Multivariate Cox proportional hazards model was applied in the study.
This was a retrospective observational study in a single centre.
The sample size of patients selected was small.
NAR was measured only when patients first admitted to the intensive care unit.
Cardiogenic shock (CS), a lethal complication of cardiac emergencies, is traditionally thought to begin with depression of myocardial contractility, followed by intractable hypotension, coronary insufficiency and further loss of cardiac output, causing multiple organ failure and eventually death.1 2 For decades, the prevalence of CS has risen from 4.1% to 7.7% of all admissions to the intensive care unit (ICU),3 of which approximately 6.4%–40% mortality were reported despite intensive care.4 5 Hence, considering the high mortality of CS in ICU, finding effective and convenient prognostic biomarker may be beneficial to assist physicians to make medical decisions and identify patients at high risk.6–8
Inflammation plays an important role in the pathogenesis of CS.9 Among the inflammatory mediators, the neutrophil, well known as a marker of inflammation,10 has been widely studied regarding the development of various diseases, including CS. Serum albumin level was shown to be associated with cardiovascular mortality.11 12 Also, neutrophil or albumin has already been used in several clinical scoring systems. However, it is unclear whether the combination of neutrophils and albumin has a higher prognostic value. Neutrophil-to-albumin ratio (NAR), an integrated biomarker of neutrophils and albumin, is a cost-efficient and readily available biomarker which can be easily obtained from routine blood test. Recently, NAR has been used to evaluate the prognosis of cancer,13 14 but to the best of our knowledge, no study has explored the prognostic significance of NAR in patients with CS. Therefore, we performed a retrospective cohort study to identify the associations between NAR and mortality in patients with CS.
Material and methods
All data in our study were extracted from the Medical Information Mart for Intensive Care Database III V.1.4 (MIMIC-III V.1.4), a large, open, free and single-centred database including information from more than 50 000 adult patients admitted to various critical care units at Beth Israel Deaconess Medical Center (Boston, MA, USA) from 2001 to 2012.15 The setting and use of this database were approved by the institutional review boards of the Massachusetts Institute of Technology (Boston, MA) and Beth Israel Deaconess Medical Centre (Cambridge, MA). All personal information included in the database have been de-identified to safeguard privacy.
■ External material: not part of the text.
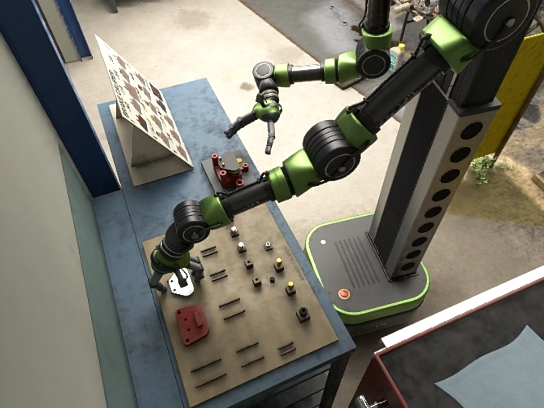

Population selection criteria
More than 50 000 ICU admissions to the MIMIC-III database were recorded, and only patients diagnosed with CS were extracted. Among these patients, we selected those who attained more than 16 years of age at first admission while remained in the hospital for more than 48 hours. Exclusion criteria were as follows: (1) patients diagnosed with haematologic neoplasms, including leukaemia, lymphoma, myelodysplastic syndrome, multiple myeloma and others; (2) more than 10% individual data were missing; (3) individual data values exceeded the mean±3 times the SD.
CS was determined according to the Ninth Revision of International Classification of Diseases, coded as R57.001. CS was defined that the systolic blood pressure (SBP) dropped below 90 mm Hg for more than 30 min or a need for catecholamine to maintain SBP above 90 mm Hg and also signs of end-organ hypoperfusion occurred (urine volume <30 mL/h, lactic acid >2.0 mmol/L, cold extremities or altered mental status).
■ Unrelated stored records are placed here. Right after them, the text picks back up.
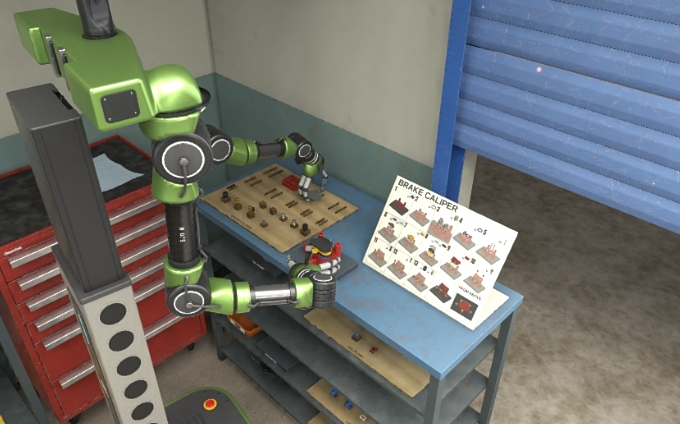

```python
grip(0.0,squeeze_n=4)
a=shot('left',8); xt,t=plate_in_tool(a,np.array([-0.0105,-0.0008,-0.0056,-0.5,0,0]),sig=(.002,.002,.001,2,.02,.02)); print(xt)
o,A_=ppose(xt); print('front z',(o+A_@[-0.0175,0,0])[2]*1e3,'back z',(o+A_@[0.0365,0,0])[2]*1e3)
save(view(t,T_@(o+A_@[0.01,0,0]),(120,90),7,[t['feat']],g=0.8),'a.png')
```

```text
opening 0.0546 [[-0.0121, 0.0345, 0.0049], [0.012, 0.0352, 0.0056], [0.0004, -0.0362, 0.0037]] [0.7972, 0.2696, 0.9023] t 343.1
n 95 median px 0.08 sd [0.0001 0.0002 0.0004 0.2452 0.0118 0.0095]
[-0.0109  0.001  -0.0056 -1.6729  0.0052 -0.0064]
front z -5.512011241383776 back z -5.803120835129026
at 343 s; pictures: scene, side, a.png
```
Data were extracted through Structured Query Language (SQL)16 with MySQL tools from MIMIC-III. We extracted the baseline data within 24 hours at patients’ first admission, containing demographic parameters, basic vital signs, laboratory indicators and scoring systems.
Demographic parameters contained age, gender and ethnicity, while basic vital signs included SBP, diastolic blood pressure (DBP), mean blood pressure (MBP), heart rate, respiratory rate, temperature and percutaneous oxygen saturation (SPO2). The following laboratory indicators were extracted: neutrophils, albumin, white blood counts (WBC), haematocrit, haemoglobin, platelet count, serum bicarbonate, serum sodium, serum potassium, serum chloride, serum glucose, serum bilirubin, blood urea nitrogen (BUN), serum creatinine (SCr), partial thromboplastin time (PTT), prothrombin time (PT) and international normalised ratio (INR). We additionally extracted relevant comorbidities, like congestive heart failure (CHF), coronary heart disease (CHD), atrial fibrillation (AF), stroke, chronic obstructive pulmonary disease (COPD), pneumonia, acute respiratory distress syndrome and other diseases.
Severity-of-illness scores, including the Sequential Organ Failure Assessment (SOFA)17 score and the Simplified Acute Physiology Score II (SAPS II)18 were also calculated for every individual. These scores were assessed and calculated on the basis of published recommendations and accepted formulas.
The primary outcome was 90-day mortality and the secondary outcomes were 30-day mortality and 1-year mortality. Follow-up began when the patients first admitted to the ICU. The date of mortality was got from Social Security Death Index records.
Assessment of NAR
NAR was defined as the ratio of neutrophil percentage to serum albumin level. The indicators both came from the first measured data within 24 hours of ICU admission. Neutrophil percentage was analysed by the automatic flow cytometer, while albumin level was generated by biochemical analyser.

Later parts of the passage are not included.